If scaled, the model could form the backbone for hybrid settlement systems, where deposit tokens, stablecoins, and CBDCs coexist.
Challenges and next steps
Despite the success, several challenges remain:
- Scalability and performance. Current public-chain throughput must handle institutional-grade transaction volumes.
- Privacy and data protection. Banks require confidential transfer mechanisms while maintaining regulatory visibility.
- Operational integration. Legacy core-banking systems must connect to token layers through robust APIs.
- Legal harmonisation. Cross-border recognition of tokenised deposits will demand coordinated regulation.
The next phase will expand participation to additional Swiss banks and explore integration with SDX infrastructure. The SBA’s report, due in 2025, will outline technical standards and compliance recommendations.
What this means for the market
- For banks and fintech operators: This pilot proves that blockchain-based payments can be executed safely within a regulated environment. Financial institutions now face strategic choices: whether to invest early in interoperable systems or risk technological lag as settlement evolves toward tokenisation.
- For legal and compliance advisors: Clients will increasingly request guidance on tokenised-deposit frameworks, custody models, and regulatory classification. Advisors must understand FATF-aligned KYC/AML controls, smart-contract enforceability, and cross-jurisdiction settlement law.
- For investors: Tokenised-finance infrastructure is emerging as a high-growth niche within the broader RegTech and FinTech ecosystem. Projects enabling compliant, programmable money flows may offer strong long-term value as banks adopt blockchain rails for interbank settlement.
Legasset’s perspective
At Legasset, we view this milestone as proof that traditional banking and decentralised infrastructure are entering a new phase of practical integration. What was once an innovation narrative is now a compliance and execution reality for regulated institutions.
FAQ: Swiss Blockchain Interbank Payment and Deposit Token Innovation
What makes Switzerland’s blockchain-based interbank payment unique?

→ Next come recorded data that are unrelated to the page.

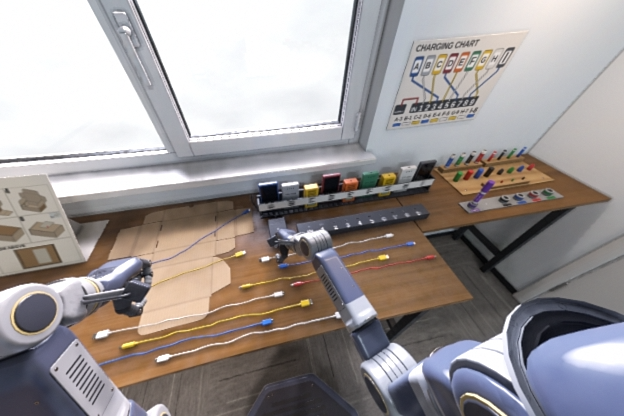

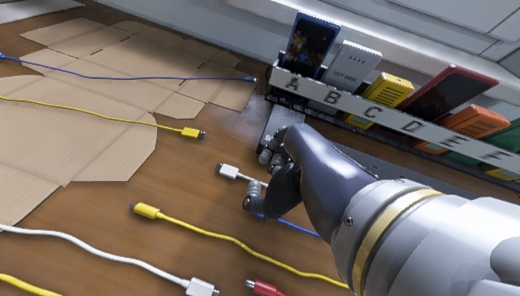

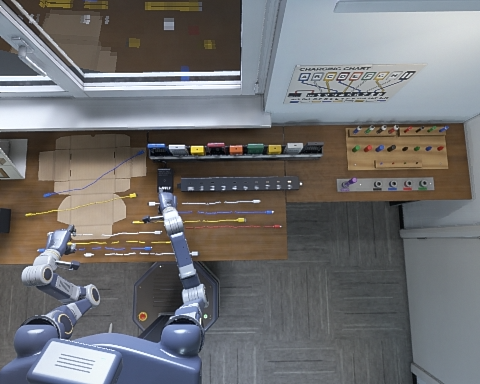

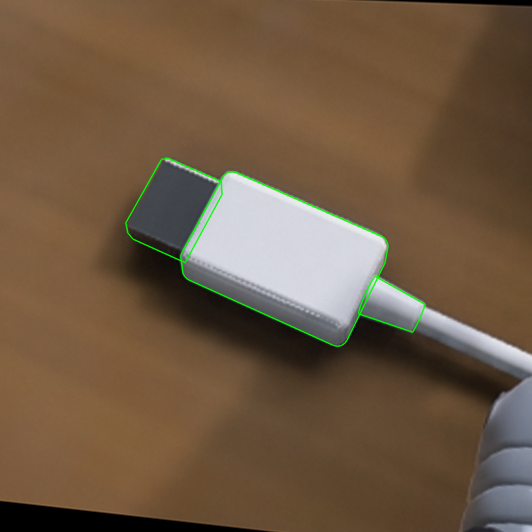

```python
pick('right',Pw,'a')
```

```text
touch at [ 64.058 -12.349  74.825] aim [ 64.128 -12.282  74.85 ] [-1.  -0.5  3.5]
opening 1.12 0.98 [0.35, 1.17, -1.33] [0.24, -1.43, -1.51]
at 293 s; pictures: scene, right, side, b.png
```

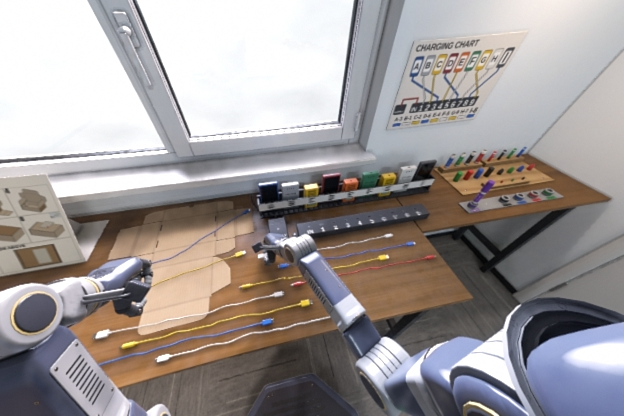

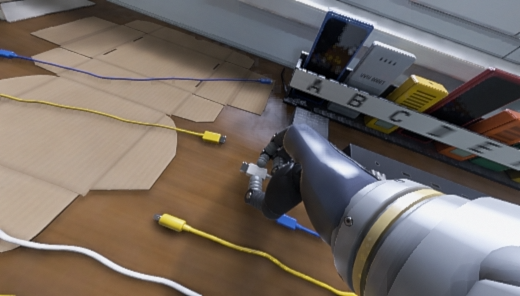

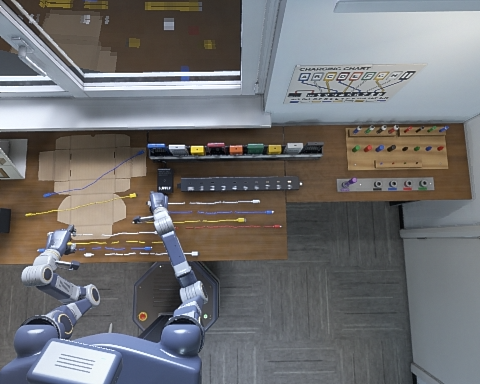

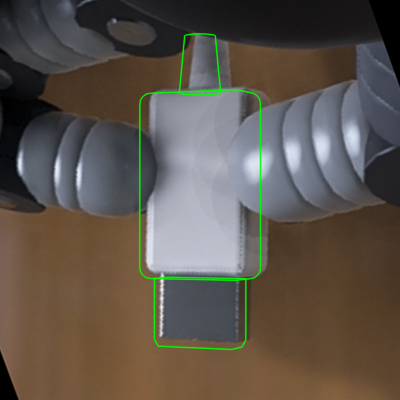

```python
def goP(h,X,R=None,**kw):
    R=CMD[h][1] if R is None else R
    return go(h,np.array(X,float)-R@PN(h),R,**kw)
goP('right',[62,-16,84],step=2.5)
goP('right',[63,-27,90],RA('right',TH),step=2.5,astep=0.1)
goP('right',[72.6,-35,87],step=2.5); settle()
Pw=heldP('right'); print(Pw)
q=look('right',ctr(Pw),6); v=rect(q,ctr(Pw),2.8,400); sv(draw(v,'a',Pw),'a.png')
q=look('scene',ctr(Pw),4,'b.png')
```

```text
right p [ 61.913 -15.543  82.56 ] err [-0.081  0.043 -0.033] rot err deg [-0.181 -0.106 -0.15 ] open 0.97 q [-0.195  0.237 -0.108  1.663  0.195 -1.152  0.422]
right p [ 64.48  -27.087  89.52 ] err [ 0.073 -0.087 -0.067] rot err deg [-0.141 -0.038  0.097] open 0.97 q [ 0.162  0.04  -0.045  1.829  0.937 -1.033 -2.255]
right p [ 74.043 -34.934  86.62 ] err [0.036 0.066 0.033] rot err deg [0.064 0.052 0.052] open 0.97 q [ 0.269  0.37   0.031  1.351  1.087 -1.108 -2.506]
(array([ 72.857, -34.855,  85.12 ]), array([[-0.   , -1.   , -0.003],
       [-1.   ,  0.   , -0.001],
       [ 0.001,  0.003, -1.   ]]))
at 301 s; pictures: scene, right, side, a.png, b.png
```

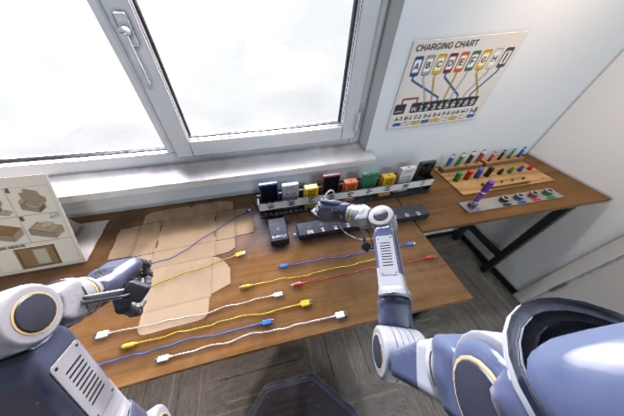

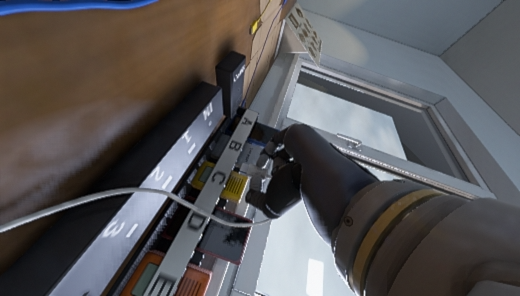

Unlike earlier private-ledger experiments, the Swiss pilot between UBS, PostFinance, and Sygnum used a public blockchain for a legally binding interbank payment. This means regulated banks transacted on open infrastructure—while maintaining compliance with Swiss banking law and FINMA oversight. It’s the first verified instance of tokenised deposits moving between multiple institutions on a shared public network.
How do deposit tokens differ from stablecoins or CBDCs?
Deposit tokens represent claims on commercial bank deposits, backed 1:1 and subject to existing banking regulations. Stablecoins, by contrast, are issued by private entities and can face redemption and governance risks. CBDCs are central bank liabilities. Deposit tokens combine bank-grade trust with blockchain efficiency, making them a practical bridge between traditional money and digital assets.
What benefits could blockchain interbank payments bring?
Tokenised payments can reduce settlement delays, lower operational costs, and enhance transparency through programmable smart contracts. By transacting on shared infrastructure, banks can streamline cross-institution transfers and build new financial products around real-time, on-chain settlement.
How soon could this model reach commercial scale?
The Swiss Bankers Association plans to publish detailed findings from its Deposit Token Feasibility Study in 2025. If scalability, privacy, and legal harmonisation challenges are addressed, a national blockchain-based payment layer could emerge within the next few years—potentially making Switzerland the first country to integrate tokenised deposits into its core banking system.